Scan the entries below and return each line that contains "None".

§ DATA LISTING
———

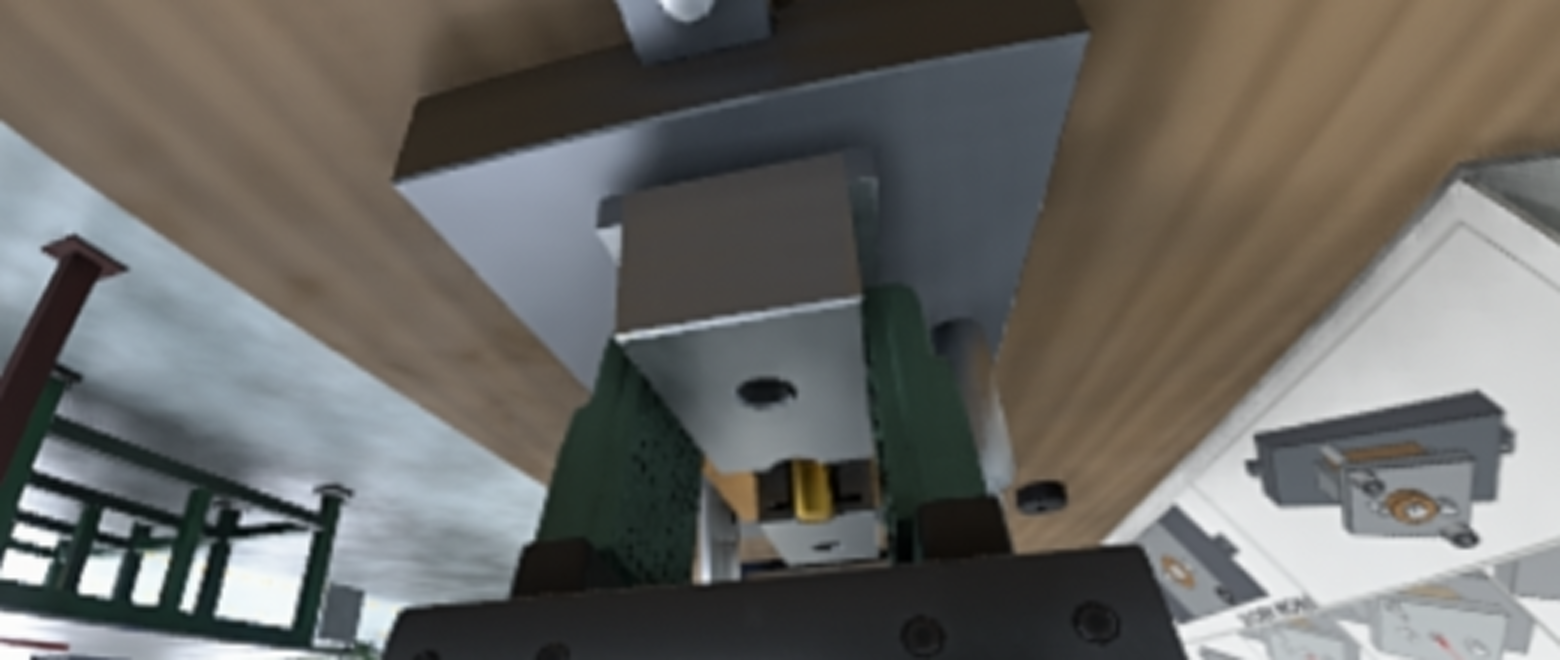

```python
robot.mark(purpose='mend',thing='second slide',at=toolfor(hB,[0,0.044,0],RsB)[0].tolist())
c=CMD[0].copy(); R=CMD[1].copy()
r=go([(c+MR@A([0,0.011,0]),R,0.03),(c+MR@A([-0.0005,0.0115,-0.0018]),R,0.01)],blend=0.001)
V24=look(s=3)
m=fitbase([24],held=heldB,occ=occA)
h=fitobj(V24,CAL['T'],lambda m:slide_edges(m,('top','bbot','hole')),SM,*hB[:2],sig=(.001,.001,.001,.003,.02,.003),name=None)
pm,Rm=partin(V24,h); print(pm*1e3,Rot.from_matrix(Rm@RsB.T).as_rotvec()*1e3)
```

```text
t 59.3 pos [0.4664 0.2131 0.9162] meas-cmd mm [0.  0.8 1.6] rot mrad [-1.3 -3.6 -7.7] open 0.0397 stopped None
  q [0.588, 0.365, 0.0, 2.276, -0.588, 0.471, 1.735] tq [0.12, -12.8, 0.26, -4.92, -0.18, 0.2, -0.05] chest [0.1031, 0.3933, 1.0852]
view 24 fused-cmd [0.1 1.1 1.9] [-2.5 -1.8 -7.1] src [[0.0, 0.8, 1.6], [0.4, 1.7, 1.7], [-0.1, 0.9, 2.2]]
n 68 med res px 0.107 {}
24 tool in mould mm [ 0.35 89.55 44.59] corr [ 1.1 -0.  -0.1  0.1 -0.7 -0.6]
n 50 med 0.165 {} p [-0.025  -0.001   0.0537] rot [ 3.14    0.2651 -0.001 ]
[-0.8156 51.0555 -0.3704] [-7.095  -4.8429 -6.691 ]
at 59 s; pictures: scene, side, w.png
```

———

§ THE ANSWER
h=fitobj(V24,CAL['T'],lambda m:slide_edges(m,('top','bbot','hole')),SM,*hB[:2],sig=(.001,.001,.001,.003,.02,.003),name=None)
t 59.3 pos [0.4664 0.2131 0.9162] meas-cmd mm [0.  0.8 1.6] rot mrad [-1.3 -3.6 -7.7] open 0.0397 stopped None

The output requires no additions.